Sambil menunggu istri pria tua itu membantu memakaikan pakaian yang layak untuk Risa, sedikit demi sedikit Altezza membereskan ruangan tamu itu. Membuang semua puntung rokok yang berserakan di meja, dan menata barang-barang yang tidak tersimpan di tempatnya. Belum saja menyelesaikan semua pekerjaannya, istri pria tua itu memanggil Altezza untuk masuk ke dalam kamar Risa. Altezza hanya berdiri mematung karena ragu untuk masuk ke dalam kamar lawan jenisnya.
"Tidak apa, nak tampan. Ada ibu di sini, jadi kamu bisa mengecek apa yang terjadi di cctv itu." ucap wanita itu.

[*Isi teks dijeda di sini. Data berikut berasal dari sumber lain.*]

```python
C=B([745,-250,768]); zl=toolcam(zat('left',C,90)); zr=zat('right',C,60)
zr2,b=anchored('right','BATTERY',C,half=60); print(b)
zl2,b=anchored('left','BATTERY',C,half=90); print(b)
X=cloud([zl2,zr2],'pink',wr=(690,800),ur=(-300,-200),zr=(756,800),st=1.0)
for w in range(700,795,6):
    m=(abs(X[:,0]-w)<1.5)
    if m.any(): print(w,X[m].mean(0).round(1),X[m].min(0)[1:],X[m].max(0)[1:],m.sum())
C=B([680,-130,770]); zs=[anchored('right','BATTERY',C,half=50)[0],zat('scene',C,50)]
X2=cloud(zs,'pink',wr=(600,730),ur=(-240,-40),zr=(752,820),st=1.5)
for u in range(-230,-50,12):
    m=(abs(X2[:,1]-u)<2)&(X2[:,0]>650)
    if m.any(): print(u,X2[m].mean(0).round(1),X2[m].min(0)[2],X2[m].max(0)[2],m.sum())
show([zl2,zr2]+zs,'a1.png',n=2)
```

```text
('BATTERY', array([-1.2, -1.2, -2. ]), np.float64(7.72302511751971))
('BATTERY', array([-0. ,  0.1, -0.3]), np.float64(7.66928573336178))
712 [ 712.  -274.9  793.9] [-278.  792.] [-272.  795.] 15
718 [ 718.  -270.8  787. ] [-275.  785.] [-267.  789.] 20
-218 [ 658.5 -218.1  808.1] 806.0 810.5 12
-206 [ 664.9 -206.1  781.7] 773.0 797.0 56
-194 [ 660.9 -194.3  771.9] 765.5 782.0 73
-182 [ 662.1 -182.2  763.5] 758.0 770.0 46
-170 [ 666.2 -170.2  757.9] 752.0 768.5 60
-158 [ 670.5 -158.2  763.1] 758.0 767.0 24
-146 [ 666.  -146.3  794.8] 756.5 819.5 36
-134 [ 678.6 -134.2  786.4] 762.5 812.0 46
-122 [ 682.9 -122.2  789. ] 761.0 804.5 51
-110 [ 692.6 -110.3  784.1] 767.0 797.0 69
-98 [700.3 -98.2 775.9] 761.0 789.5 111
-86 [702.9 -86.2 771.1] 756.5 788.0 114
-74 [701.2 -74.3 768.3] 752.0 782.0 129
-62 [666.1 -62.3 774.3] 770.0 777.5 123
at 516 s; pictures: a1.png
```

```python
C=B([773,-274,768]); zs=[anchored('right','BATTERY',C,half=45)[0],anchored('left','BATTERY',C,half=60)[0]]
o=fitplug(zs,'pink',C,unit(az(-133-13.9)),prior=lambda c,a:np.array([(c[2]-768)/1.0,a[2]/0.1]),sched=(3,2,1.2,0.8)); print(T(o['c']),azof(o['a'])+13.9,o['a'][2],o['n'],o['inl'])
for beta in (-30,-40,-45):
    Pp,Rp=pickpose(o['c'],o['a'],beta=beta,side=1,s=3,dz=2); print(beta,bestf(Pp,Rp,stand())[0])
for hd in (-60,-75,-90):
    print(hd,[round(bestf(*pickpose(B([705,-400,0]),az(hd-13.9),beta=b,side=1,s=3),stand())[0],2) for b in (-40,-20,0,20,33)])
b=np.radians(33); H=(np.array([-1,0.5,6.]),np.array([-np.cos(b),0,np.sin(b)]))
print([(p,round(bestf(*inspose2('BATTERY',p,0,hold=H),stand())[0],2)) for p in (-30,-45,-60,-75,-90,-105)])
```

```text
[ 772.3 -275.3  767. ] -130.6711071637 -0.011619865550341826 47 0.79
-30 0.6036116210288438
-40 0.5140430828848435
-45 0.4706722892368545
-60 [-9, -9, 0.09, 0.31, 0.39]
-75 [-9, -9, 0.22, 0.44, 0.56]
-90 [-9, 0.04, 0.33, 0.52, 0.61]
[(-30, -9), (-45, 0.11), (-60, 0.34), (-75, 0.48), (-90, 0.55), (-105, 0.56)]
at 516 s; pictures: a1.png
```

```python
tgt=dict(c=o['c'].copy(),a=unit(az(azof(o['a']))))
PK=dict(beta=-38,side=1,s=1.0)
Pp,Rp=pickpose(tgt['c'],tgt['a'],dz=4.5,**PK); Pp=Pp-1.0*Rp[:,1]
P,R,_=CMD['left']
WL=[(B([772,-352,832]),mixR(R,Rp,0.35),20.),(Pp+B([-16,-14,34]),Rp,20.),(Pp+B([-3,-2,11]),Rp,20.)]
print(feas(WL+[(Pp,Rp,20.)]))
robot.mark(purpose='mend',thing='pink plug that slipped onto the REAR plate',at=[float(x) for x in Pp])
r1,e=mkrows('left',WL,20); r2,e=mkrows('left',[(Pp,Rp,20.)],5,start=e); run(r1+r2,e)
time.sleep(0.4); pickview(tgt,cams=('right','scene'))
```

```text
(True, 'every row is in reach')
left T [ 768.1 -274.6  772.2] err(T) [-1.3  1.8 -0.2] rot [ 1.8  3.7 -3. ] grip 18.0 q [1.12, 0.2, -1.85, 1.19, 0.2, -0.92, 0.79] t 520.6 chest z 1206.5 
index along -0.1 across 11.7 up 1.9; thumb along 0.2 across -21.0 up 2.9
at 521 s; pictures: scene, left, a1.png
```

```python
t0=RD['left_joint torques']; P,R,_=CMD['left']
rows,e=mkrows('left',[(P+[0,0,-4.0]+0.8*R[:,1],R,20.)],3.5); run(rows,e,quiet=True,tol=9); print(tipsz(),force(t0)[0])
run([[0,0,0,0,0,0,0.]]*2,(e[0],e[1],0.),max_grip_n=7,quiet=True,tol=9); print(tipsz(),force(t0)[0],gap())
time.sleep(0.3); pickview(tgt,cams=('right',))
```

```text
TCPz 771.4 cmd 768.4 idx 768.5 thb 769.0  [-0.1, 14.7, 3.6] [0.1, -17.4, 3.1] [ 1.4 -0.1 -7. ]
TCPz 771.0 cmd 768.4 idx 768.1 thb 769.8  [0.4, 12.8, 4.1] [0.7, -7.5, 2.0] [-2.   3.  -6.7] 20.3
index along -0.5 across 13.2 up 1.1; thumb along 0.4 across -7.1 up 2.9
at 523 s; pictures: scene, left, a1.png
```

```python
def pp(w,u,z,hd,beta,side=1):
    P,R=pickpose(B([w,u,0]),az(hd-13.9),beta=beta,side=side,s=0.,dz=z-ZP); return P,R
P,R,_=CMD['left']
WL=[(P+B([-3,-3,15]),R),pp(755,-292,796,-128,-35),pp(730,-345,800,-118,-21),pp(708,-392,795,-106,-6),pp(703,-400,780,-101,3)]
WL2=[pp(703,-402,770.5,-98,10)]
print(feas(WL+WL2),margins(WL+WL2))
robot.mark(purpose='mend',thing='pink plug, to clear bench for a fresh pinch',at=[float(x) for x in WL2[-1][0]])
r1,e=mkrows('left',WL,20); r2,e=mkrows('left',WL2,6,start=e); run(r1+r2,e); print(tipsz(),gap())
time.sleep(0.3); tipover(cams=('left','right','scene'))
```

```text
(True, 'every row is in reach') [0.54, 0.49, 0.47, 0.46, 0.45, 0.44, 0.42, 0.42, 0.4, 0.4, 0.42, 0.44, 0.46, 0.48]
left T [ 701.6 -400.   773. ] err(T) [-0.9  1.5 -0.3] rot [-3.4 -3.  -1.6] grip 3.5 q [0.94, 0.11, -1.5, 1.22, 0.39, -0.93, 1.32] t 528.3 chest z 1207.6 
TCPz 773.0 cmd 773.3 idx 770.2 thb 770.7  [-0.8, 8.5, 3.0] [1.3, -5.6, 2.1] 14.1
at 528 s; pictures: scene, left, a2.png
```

Meskipun ragu, terpaksa ia lakukan untuk mengetahui kejadian di balik semua ini. Setelah melihat luka sayatan di tangan Risa, ia langsung mengecek monitor dan memantaunya di setiap tempat yang terpasang Cctv dengan pergerakan yang sangat cepat. Cctv itu terpasang di pintu utama, ruang tamu, dapur, kamar satu, dan kamar dua. Altezza melihat dengan kedua matanya yang menyipit sempurna, akhirnya ia menemukan kejadian itu.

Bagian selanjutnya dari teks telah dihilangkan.